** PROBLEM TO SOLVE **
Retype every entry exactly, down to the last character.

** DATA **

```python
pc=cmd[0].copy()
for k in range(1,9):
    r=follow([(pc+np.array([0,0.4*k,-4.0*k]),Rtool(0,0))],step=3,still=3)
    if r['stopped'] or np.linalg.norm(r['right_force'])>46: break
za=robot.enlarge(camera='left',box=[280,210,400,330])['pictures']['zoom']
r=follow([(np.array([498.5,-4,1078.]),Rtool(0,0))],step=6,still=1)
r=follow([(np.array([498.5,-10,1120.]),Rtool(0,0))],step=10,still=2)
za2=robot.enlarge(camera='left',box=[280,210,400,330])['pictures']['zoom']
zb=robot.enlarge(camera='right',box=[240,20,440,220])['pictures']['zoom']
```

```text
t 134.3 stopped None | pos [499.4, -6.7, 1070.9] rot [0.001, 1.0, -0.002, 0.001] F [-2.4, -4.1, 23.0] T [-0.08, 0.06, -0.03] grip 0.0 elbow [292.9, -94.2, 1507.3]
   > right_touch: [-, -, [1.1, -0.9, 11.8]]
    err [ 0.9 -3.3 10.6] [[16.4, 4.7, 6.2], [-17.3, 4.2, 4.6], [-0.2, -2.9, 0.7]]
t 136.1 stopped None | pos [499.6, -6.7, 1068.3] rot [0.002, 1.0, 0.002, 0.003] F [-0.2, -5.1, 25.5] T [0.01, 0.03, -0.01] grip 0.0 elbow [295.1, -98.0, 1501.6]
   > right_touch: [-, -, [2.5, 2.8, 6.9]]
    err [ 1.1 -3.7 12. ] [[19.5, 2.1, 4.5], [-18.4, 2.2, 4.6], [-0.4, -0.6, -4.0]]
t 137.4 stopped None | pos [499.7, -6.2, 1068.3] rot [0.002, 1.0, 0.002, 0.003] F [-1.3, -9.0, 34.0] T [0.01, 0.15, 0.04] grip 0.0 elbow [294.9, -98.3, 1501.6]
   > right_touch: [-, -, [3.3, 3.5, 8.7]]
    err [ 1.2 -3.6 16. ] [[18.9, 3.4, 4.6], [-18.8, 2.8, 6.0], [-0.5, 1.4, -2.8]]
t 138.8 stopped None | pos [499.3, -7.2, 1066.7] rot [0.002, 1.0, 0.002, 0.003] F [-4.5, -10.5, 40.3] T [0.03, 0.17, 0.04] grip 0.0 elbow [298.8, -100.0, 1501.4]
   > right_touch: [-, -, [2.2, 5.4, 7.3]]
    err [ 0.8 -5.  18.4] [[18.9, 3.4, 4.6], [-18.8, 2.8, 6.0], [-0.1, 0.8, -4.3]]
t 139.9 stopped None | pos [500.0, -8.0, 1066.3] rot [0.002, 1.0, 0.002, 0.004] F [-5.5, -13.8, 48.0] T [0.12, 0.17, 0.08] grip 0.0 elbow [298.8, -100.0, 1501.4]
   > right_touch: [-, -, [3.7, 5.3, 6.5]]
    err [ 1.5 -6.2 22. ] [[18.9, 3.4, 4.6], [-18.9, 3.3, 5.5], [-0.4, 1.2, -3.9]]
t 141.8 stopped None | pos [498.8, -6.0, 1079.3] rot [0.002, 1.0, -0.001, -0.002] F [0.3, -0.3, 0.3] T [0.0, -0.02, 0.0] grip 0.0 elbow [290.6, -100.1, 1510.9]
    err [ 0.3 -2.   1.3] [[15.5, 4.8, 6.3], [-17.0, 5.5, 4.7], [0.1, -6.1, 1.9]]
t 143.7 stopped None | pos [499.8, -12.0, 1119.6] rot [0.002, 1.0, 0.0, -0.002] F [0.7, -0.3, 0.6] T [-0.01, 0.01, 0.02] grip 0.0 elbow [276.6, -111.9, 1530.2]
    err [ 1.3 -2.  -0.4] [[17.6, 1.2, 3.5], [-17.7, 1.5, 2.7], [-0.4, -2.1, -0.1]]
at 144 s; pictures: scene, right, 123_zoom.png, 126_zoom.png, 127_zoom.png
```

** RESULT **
```python
pc=cmd[0].copy()
for k in range(1,9):
    r=follow([(pc+np.array([0,0.4*k,-4.0*k]),Rtool(0,0))],step=3,still=3)
    if r['stopped'] or np.linalg.norm(r['right_force'])>46: break
za=robot.enlarge(camera='left',box=[280,210,400,330])['pictures']['zoom']
r=follow([(np.array([498.5,-4,1078.]),Rtool(0,0))],step=6,still=1)
r=follow([(np.array([498.5,-10,1120.]),Rtool(0,0))],step=10,still=2)
za2=robot.enlarge(camera='left',box=[280,210,400,330])['pictures']['zoom']
zb=robot.enlarge(camera='right',box=[240,20,440,220])['pictures']['zoom']
```

```text
t 134.3 stopped None | pos [499.4, -6.7, 1070.9] rot [0.001, 1.0, -0.002, 0.001] F [-2.4, -4.1, 23.0] T [-0.08, 0.06, -0.03] grip 0.0 elbow [292.9, -94.2, 1507.3]
   > right_touch: [-, -, [1.1, -0.9, 11.8]]
    err [ 0.9 -3.3 10.6] [[16.4, 4.7, 6.2], [-17.3, 4.2, 4.6], [-0.2, -2.9, 0.7]]
t 136.1 stopped None | pos [499.6, -6.7, 1068.3] rot [0.002, 1.0, 0.002, 0.003] F [-0.2, -5.1, 25.5] T [0.01, 0.03, -0.01] grip 0.0 elbow [295.1, -98.0, 1501.6]
   > right_touch: [-, -, [2.5, 2.8, 6.9]]
    err [ 1.1 -3.7 12. ] [[19.5, 2.1, 4.5], [-18.4, 2.2, 4.6], [-0.4, -0.6, -4.0]]
t 137.4 stopped None | pos [499.7, -6.2, 1068.3] rot [0.002, 1.0, 0.002, 0.003] F [-1.3, -9.0, 34.0] T [0.01, 0.15, 0.04] grip 0.0 elbow [294.9, -98.3, 1501.6]
   > right_touch: [-, -, [3.3, 3.5, 8.7]]
    err [ 1.2 -3.6 16. ] [[18.9, 3.4, 4.6], [-18.8, 2.8, 6.0], [-0.5, 1.4, -2.8]]
t 138.8 stopped None | pos [499.3, -7.2, 1066.7] rot [0.002, 1.0, 0.002, 0.003] F [-4.5, -10.5, 40.3] T [0.03, 0.17, 0.04] grip 0.0 elbow [298.8, -100.0, 1501.4]
   > right_touch: [-, -, [2.2, 5.4, 7.3]]
    err [ 0.8 -5.  18.4] [[18.9, 3.4, 4.6], [-18.8, 2.8, 6.0], [-0.1, 0.8, -4.3]]
t 139.9 stopped None | pos [500.0, -8.0, 1066.3] rot [0.002, 1.0, 0.002, 0.004] F [-5.5, -13.8, 48.0] T [0.12, 0.17, 0.08] grip 0.0 elbow [298.8, -100.0, 1501.4]
   > right_touch: [-, -, [3.7, 5.3, 6.5]]
    err [ 1.5 -6.2 22. ] [[18.9, 3.4, 4.6], [-18.9, 3.3, 5.5], [-0.4, 1.2, -3.9]]
t 141.8 stopped None | pos [498.8, -6.0, 1079.3] rot [0.002, 1.0, -0.001, -0.002] F [0.3, -0.3, 0.3] T [0.0, -0.02, 0.0] grip 0.0 elbow [290.6, -100.1, 1510.9]
    err [ 0.3 -2.   1.3] [[15.5, 4.8, 6.3], [-17.0, 5.5, 4.7], [0.1, -6.1, 1.9]]
t 143.7 stopped None | pos [499.8, -12.0, 1119.6] rot [0.002, 1.0, 0.0, -0.002] F [0.7, -0.3, 0.6] T [-0.01, 0.01, 0.02] grip 0.0 elbow [276.6, -111.9, 1530.2]
    err [ 1.3 -2.  -0.4] [[17.6, 1.2, 3.5], [-17.7, 1.5, 2.7], [-0.4, -2.1, -0.1]]
at 144 s; pictures: scene, right, 123_zoom.png, 126_zoom.png, 127_zoom.png
```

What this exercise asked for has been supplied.